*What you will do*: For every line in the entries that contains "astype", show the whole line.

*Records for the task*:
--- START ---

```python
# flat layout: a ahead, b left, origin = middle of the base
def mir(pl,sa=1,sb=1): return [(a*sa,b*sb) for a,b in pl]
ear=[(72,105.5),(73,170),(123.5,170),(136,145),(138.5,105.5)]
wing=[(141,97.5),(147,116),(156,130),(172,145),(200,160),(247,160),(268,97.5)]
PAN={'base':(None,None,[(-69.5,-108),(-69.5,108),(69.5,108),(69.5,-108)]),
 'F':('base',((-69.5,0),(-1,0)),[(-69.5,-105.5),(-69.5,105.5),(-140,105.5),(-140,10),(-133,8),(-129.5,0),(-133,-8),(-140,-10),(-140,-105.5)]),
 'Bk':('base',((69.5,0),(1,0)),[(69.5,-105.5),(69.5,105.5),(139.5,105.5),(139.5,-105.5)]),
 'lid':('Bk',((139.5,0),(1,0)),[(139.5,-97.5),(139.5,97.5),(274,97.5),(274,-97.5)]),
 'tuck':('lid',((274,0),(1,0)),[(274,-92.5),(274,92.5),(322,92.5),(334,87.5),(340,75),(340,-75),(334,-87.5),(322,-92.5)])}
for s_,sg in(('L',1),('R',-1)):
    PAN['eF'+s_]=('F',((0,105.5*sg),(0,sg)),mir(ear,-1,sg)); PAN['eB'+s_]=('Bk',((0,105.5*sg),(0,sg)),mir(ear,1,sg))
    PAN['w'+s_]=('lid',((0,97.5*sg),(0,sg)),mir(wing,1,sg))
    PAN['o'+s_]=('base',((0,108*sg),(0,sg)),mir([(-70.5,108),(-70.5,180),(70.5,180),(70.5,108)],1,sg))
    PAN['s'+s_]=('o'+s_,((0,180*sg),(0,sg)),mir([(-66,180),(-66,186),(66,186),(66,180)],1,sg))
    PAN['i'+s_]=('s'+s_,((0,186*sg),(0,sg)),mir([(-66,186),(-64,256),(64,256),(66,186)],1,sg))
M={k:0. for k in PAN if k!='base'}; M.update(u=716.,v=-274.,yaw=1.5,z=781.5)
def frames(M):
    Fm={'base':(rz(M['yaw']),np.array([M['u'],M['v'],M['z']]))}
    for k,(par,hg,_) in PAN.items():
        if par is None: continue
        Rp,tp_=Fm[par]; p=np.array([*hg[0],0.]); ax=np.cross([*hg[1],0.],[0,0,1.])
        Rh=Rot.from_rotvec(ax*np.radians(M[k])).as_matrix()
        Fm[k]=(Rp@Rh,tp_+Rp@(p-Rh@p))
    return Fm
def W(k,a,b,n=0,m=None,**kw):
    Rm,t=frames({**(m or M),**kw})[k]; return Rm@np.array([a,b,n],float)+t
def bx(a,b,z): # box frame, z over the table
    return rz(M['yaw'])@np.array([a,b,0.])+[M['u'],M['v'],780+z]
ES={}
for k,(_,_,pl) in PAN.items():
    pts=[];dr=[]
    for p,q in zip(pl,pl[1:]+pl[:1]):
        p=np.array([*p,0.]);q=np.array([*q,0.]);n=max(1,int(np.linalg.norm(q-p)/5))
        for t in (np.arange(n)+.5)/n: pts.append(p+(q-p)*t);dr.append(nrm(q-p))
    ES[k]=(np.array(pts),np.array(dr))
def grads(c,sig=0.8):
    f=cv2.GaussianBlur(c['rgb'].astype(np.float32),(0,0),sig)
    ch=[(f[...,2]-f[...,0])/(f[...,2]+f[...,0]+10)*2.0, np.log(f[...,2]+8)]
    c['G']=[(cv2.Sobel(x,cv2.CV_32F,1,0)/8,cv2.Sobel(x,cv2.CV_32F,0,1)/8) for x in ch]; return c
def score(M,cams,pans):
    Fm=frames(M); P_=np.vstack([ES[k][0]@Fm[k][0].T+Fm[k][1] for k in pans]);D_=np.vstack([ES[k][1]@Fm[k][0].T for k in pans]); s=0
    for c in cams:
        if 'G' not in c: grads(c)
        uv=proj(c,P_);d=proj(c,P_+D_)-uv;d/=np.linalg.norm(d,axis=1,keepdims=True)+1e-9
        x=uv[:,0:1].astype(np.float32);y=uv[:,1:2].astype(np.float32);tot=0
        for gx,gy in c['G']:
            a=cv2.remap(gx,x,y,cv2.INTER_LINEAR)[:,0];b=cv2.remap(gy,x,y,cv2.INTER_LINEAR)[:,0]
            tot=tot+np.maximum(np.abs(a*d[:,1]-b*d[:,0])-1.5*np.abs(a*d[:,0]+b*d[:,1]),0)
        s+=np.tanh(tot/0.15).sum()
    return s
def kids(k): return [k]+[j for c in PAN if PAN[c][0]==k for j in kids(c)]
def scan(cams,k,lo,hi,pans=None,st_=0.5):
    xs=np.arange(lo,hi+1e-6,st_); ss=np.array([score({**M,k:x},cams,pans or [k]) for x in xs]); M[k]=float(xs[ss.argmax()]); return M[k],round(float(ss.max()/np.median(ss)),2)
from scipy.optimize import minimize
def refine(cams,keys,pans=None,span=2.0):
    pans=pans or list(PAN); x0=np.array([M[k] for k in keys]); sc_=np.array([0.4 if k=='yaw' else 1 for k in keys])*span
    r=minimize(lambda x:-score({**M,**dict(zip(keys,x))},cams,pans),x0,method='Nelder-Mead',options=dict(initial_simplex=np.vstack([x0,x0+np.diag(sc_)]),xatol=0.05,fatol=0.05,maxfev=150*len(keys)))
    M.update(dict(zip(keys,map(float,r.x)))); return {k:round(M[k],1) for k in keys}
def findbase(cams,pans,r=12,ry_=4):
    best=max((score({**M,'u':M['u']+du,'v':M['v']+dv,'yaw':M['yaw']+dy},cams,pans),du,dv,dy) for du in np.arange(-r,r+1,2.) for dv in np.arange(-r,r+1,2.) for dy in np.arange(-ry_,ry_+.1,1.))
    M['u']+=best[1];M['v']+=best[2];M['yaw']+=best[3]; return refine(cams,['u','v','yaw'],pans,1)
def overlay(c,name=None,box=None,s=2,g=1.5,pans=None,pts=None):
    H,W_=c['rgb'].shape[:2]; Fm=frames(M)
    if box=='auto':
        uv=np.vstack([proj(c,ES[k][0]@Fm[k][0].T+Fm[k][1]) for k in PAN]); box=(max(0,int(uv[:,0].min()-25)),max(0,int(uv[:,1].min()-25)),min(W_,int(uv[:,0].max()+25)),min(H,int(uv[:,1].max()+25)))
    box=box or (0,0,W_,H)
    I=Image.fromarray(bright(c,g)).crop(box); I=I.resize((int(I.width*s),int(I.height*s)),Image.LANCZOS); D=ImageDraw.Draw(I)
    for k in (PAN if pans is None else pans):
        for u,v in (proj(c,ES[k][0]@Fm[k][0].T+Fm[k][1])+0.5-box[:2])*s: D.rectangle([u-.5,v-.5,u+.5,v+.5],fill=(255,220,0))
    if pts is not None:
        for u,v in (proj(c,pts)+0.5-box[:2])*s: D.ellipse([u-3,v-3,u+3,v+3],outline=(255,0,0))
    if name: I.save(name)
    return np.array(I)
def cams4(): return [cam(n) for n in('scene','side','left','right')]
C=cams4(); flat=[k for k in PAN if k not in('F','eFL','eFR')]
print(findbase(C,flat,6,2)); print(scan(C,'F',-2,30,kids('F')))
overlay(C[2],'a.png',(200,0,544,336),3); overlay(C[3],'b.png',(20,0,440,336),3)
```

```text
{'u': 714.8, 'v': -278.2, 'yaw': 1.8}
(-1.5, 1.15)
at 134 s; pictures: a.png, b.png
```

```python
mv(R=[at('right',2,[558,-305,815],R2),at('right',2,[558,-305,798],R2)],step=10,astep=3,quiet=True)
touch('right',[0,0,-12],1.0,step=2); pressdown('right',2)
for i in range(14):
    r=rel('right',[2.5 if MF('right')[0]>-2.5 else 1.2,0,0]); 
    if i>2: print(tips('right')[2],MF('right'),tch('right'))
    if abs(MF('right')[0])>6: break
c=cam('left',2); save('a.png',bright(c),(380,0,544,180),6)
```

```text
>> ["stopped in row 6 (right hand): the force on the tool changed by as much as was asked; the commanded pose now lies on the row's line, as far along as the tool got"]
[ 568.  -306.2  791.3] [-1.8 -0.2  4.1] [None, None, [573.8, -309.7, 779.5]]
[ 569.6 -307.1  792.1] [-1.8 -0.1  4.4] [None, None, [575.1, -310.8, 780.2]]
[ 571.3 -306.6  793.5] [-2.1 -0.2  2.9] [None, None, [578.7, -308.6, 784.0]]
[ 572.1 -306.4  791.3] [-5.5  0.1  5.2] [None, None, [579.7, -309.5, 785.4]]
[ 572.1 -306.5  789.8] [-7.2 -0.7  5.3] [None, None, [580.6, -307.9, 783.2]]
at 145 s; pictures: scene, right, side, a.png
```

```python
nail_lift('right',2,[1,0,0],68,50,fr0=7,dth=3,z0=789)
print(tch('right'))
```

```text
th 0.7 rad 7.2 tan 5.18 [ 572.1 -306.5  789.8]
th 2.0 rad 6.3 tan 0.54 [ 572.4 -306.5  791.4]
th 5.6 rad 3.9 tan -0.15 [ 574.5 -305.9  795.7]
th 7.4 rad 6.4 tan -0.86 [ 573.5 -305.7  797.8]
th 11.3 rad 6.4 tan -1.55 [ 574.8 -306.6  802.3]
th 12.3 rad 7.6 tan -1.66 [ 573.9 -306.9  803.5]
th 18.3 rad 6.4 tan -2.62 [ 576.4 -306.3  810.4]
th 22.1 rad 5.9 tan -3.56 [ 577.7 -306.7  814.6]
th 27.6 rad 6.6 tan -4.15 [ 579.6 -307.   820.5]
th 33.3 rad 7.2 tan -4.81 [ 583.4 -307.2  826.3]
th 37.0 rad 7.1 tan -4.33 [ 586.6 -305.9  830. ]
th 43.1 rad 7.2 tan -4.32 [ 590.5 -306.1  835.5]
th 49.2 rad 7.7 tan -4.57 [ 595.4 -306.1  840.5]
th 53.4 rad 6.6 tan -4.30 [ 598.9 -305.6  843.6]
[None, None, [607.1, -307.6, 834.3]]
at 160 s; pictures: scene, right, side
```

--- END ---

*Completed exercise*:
    f=cv2.GaussianBlur(c['rgb'].astype(np.float32),(0,0),sig)
        x=uv[:,0:1].astype(np.float32);y=uv[:,1:2].astype(np.float32);tot=0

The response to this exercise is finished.